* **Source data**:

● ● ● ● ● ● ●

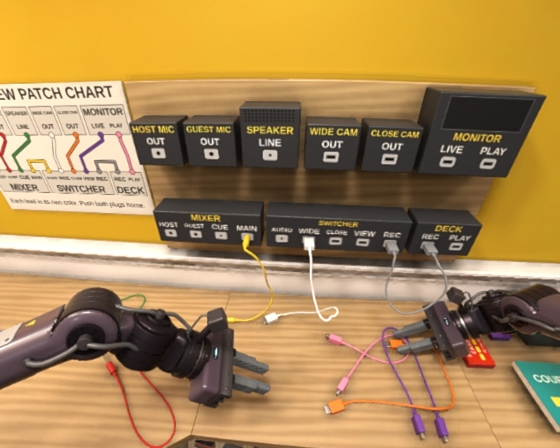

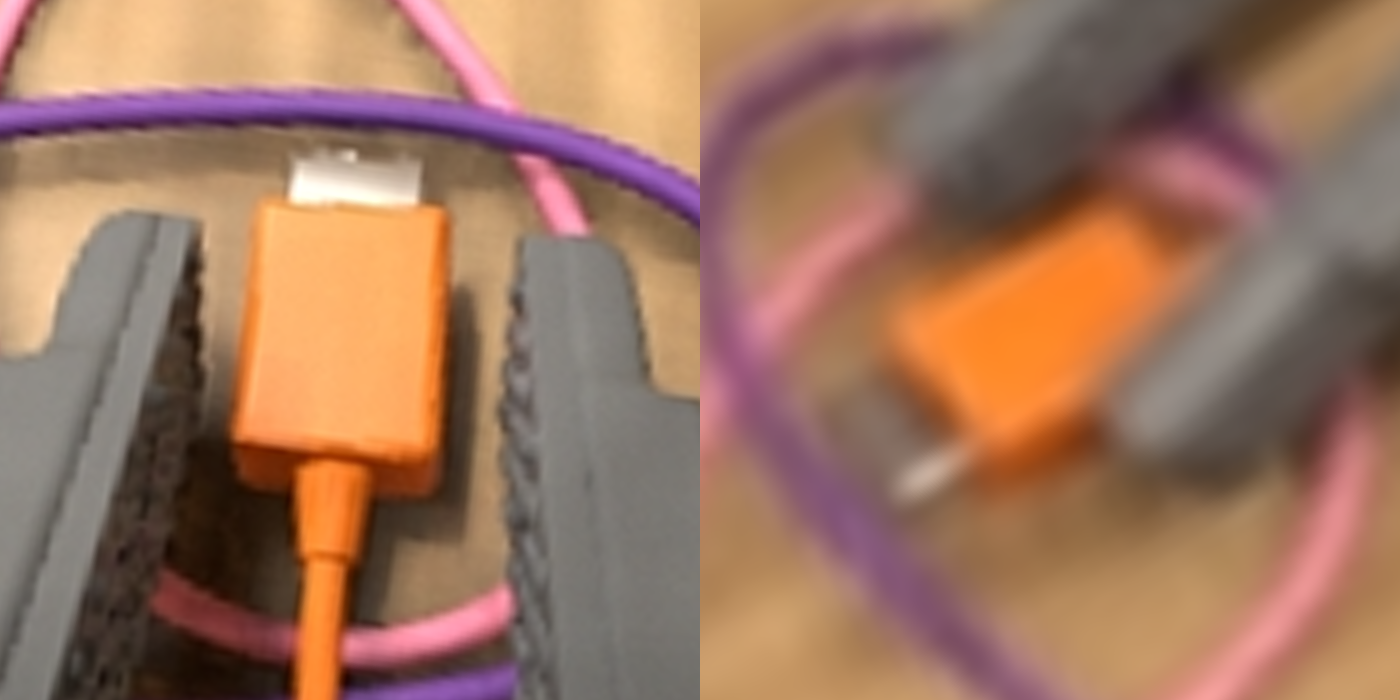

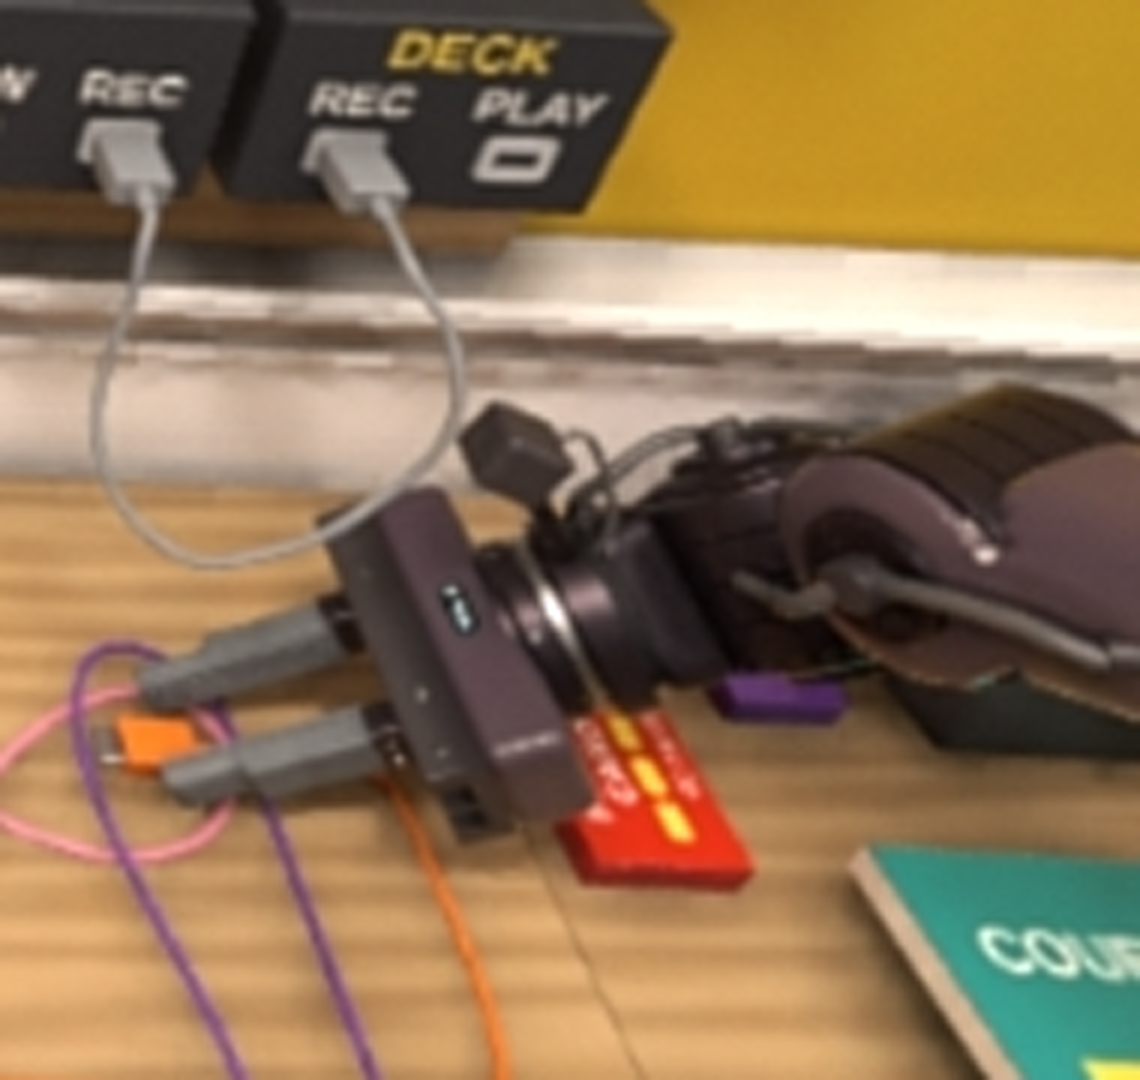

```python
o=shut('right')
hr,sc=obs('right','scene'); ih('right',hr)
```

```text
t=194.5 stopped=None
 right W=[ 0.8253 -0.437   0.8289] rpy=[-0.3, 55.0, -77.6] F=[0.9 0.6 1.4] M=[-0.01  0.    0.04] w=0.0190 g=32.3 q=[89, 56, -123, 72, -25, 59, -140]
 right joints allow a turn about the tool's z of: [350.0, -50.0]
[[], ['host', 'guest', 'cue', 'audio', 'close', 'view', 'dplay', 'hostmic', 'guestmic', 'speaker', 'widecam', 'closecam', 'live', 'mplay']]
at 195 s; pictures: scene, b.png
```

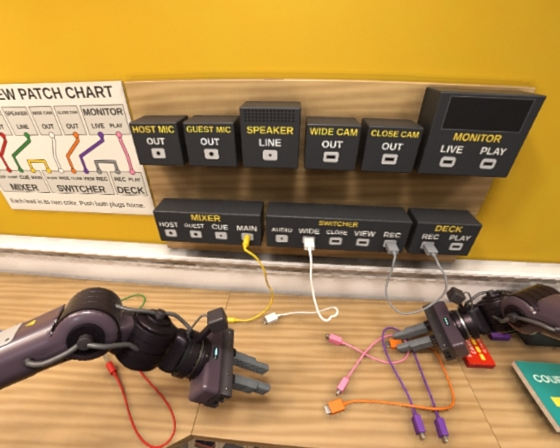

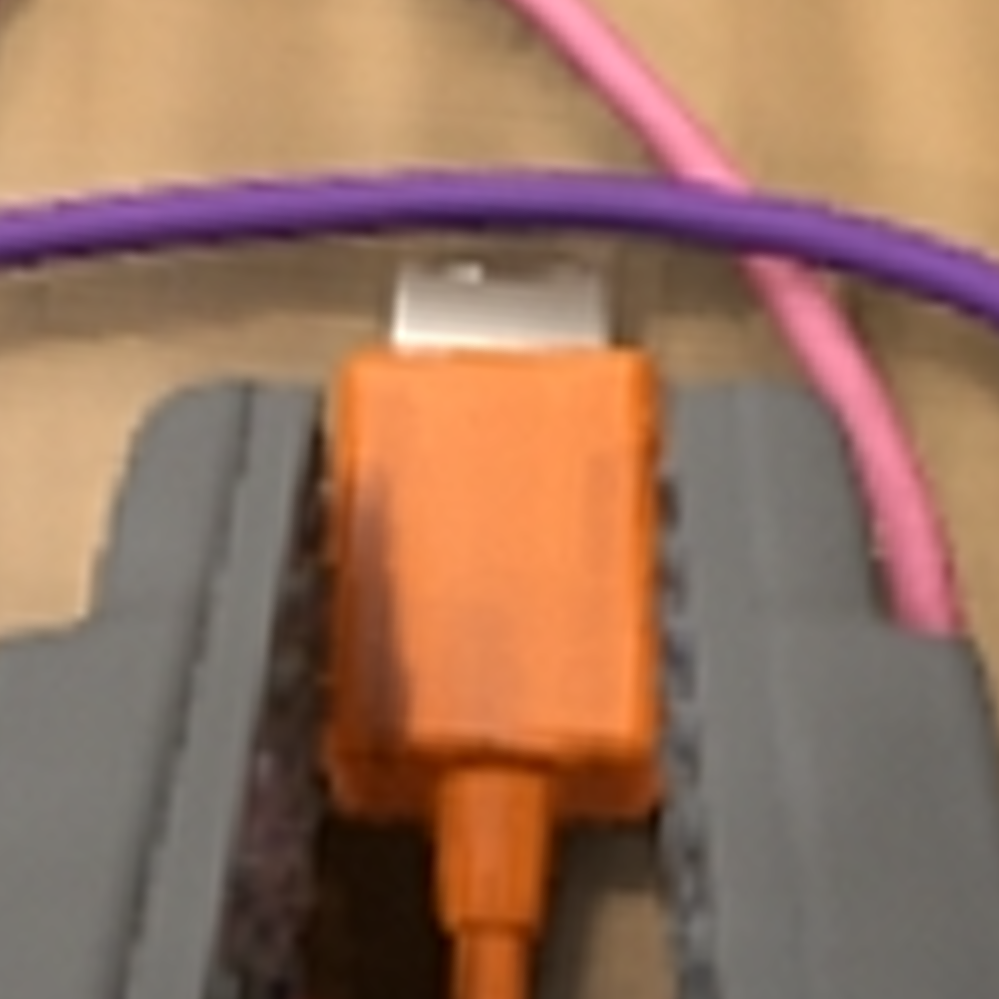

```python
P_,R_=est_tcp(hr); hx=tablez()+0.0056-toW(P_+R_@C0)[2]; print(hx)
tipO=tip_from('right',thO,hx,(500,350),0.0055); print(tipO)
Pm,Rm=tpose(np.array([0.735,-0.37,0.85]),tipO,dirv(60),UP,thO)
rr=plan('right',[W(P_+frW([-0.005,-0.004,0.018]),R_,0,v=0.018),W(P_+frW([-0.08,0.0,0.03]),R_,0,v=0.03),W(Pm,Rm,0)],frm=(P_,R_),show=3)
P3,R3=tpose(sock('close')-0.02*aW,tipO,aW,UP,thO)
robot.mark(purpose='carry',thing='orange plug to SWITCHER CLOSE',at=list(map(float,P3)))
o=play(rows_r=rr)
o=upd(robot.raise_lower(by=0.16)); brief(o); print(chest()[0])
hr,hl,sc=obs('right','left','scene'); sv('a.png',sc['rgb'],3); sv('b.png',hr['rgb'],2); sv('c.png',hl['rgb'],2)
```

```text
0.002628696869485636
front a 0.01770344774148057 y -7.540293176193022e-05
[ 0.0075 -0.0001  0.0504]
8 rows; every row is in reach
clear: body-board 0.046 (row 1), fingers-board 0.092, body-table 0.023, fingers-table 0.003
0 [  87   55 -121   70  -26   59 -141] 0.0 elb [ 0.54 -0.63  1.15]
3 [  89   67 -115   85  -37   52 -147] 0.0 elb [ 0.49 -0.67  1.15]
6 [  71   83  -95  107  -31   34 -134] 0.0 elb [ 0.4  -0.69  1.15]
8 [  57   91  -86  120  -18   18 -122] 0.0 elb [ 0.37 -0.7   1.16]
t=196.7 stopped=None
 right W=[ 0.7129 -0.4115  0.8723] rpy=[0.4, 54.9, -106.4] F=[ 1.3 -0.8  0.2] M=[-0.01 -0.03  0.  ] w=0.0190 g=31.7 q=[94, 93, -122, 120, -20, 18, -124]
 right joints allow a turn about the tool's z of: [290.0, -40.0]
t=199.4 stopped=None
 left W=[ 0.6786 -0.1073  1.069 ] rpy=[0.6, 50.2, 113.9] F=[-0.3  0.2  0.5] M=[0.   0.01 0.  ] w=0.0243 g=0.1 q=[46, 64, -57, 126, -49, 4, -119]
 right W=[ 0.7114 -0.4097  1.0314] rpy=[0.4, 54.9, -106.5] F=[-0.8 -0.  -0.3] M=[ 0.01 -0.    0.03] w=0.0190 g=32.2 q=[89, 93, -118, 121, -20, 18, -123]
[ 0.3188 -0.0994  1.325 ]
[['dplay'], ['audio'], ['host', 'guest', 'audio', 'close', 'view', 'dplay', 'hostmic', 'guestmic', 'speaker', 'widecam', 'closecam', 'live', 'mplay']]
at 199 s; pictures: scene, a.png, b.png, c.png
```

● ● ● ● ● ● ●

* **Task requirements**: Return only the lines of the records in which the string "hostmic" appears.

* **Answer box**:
[[], ['host', 'guest', 'cue', 'audio', 'close', 'view', 'dplay', 'hostmic', 'guestmic', 'speaker', 'widecam', 'closecam', 'live', 'mplay']]
[['dplay'], ['audio'], ['host', 'guest', 'audio', 'close', 'view', 'dplay', 'hostmic', 'guestmic', 'speaker', 'widecam', 'closecam', 'live', 'mplay']]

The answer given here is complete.